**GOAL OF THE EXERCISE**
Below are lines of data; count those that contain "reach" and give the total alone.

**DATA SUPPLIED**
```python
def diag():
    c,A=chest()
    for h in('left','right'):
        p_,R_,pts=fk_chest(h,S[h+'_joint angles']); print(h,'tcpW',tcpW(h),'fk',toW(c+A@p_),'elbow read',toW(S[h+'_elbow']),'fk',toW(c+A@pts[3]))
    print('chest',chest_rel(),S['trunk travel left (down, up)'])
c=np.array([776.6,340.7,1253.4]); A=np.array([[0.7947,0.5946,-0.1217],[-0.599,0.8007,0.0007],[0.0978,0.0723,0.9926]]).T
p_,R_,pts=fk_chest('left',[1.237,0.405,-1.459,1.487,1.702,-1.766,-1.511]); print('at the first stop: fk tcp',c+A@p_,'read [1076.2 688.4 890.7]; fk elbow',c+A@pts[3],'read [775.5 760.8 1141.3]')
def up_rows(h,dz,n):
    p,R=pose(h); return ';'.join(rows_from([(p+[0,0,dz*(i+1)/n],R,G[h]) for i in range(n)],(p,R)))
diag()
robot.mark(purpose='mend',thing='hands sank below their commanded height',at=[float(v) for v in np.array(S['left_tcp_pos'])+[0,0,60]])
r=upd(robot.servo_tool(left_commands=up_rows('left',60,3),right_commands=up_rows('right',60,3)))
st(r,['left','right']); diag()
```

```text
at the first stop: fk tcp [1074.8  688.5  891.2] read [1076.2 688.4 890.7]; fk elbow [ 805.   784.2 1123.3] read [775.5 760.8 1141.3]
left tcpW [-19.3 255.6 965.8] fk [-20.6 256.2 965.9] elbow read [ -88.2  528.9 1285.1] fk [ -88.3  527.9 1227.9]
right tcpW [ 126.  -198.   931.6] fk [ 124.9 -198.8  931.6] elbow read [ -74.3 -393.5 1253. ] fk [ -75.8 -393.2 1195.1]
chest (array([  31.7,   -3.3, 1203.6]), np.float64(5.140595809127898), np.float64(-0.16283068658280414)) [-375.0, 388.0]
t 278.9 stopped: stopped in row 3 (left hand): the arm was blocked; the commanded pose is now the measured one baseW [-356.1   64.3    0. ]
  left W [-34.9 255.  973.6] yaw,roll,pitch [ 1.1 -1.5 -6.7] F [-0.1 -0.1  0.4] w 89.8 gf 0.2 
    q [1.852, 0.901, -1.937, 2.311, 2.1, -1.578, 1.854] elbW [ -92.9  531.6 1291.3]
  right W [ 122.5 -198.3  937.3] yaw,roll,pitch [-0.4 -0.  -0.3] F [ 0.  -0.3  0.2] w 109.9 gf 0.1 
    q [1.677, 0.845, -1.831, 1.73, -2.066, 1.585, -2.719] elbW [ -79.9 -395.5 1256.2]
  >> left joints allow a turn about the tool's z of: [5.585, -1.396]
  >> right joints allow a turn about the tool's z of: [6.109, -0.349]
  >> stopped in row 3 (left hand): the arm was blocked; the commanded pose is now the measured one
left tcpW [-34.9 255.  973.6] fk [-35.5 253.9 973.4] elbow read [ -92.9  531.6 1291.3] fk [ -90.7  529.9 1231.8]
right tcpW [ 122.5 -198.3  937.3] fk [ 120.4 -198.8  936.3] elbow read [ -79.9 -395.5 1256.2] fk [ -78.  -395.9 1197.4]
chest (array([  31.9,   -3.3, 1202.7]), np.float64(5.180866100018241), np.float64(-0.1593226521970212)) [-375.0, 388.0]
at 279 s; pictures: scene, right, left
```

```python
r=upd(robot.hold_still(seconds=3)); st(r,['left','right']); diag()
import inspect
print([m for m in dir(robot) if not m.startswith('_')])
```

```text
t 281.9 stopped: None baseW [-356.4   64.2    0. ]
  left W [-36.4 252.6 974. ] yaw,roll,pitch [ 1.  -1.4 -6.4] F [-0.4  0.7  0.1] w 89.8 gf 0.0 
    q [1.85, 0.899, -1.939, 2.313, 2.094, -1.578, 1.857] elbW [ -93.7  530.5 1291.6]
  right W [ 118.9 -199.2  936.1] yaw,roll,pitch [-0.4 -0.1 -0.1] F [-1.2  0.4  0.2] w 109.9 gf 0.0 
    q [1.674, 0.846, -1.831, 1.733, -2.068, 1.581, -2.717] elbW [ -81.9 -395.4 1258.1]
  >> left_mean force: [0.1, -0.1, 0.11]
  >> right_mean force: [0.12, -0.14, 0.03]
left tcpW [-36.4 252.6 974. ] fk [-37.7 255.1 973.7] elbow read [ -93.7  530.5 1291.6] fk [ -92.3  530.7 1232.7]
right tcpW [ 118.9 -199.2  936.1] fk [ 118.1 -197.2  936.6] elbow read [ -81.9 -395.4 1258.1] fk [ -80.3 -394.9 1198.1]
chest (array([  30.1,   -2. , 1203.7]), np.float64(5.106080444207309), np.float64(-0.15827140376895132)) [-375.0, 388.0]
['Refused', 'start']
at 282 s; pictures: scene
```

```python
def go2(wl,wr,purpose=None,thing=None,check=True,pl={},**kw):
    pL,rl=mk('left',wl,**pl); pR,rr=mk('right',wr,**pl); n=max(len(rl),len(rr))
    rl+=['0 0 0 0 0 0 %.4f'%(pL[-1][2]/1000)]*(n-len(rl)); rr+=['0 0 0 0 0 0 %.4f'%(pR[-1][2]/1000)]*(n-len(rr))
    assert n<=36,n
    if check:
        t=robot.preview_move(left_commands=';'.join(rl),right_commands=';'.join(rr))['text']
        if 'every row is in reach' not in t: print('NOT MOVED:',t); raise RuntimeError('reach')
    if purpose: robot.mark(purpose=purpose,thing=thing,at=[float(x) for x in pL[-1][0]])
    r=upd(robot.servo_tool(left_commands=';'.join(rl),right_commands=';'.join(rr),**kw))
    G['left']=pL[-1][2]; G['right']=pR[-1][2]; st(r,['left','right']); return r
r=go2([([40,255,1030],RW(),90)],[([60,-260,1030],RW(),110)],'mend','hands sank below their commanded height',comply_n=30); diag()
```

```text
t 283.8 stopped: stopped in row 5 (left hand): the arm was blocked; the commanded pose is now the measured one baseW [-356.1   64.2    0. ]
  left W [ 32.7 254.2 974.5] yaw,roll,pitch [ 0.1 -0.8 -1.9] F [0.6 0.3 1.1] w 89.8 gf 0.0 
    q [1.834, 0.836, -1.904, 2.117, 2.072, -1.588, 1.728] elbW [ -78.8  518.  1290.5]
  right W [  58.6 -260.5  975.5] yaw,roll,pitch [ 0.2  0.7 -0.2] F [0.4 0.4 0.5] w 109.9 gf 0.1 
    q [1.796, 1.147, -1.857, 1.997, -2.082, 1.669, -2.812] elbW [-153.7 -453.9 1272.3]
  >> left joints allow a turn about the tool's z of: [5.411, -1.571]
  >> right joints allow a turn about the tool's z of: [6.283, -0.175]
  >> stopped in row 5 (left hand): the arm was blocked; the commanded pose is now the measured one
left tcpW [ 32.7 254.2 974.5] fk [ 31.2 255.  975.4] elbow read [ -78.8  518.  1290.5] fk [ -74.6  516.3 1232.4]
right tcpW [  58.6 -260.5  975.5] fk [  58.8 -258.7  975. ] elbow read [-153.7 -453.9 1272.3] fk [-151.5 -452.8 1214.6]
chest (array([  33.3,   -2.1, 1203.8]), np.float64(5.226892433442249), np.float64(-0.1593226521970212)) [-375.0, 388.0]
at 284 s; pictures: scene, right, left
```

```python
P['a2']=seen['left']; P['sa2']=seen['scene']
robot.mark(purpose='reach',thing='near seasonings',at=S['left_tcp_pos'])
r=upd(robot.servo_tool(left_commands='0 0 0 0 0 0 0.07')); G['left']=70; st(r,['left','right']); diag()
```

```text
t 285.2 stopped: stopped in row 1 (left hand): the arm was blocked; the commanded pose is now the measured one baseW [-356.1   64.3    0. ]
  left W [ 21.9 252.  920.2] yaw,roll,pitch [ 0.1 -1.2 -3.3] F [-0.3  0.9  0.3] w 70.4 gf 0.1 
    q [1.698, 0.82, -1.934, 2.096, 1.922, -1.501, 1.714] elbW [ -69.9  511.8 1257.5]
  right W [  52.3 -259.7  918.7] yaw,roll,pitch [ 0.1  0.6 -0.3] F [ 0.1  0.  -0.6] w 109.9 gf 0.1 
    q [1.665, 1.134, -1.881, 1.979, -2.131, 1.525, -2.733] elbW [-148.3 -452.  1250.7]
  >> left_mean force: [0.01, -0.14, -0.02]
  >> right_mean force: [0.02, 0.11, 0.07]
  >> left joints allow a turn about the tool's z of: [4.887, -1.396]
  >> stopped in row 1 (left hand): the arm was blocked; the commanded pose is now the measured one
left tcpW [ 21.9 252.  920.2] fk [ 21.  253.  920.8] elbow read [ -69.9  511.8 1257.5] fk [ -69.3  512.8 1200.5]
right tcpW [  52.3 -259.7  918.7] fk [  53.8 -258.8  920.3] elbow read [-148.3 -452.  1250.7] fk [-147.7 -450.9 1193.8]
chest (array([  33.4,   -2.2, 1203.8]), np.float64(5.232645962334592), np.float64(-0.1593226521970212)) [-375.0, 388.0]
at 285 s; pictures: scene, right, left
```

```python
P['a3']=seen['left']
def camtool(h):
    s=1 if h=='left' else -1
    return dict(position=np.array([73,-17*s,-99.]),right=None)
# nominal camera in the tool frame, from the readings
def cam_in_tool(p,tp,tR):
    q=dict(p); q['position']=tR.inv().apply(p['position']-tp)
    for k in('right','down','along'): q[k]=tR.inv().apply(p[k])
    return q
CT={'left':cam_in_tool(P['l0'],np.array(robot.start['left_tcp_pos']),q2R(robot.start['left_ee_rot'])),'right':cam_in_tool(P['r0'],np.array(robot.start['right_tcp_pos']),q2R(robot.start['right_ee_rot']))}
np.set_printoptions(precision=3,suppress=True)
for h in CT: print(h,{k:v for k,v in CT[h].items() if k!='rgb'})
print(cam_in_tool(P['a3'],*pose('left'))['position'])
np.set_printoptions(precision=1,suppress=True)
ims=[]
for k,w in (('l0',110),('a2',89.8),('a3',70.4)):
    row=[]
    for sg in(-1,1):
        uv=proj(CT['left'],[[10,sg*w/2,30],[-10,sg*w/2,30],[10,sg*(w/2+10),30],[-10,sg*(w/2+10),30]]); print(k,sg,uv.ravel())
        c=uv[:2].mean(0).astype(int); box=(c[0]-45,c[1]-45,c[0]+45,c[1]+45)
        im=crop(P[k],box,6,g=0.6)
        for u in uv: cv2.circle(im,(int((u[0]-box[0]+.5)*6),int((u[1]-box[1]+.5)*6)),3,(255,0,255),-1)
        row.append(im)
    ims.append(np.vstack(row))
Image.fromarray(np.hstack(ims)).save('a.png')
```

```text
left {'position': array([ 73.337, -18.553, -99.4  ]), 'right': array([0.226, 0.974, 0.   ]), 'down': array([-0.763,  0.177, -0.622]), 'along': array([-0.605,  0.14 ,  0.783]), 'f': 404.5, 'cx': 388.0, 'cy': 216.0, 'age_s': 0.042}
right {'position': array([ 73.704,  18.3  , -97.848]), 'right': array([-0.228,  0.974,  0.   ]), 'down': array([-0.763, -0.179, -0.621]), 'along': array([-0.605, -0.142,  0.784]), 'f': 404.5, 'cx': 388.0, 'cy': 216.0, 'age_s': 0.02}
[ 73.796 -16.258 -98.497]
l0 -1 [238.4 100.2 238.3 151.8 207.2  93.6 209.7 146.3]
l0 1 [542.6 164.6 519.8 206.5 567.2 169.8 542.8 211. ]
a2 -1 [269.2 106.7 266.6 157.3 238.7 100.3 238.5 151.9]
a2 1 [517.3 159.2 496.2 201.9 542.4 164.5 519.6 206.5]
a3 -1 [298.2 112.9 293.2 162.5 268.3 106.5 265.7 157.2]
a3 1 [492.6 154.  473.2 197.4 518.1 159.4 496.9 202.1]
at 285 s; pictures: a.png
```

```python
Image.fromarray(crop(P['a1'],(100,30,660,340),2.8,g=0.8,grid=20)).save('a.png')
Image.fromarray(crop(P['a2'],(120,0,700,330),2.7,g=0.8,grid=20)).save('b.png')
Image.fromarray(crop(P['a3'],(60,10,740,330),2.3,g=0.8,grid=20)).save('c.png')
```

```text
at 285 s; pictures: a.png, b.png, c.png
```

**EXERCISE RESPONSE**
2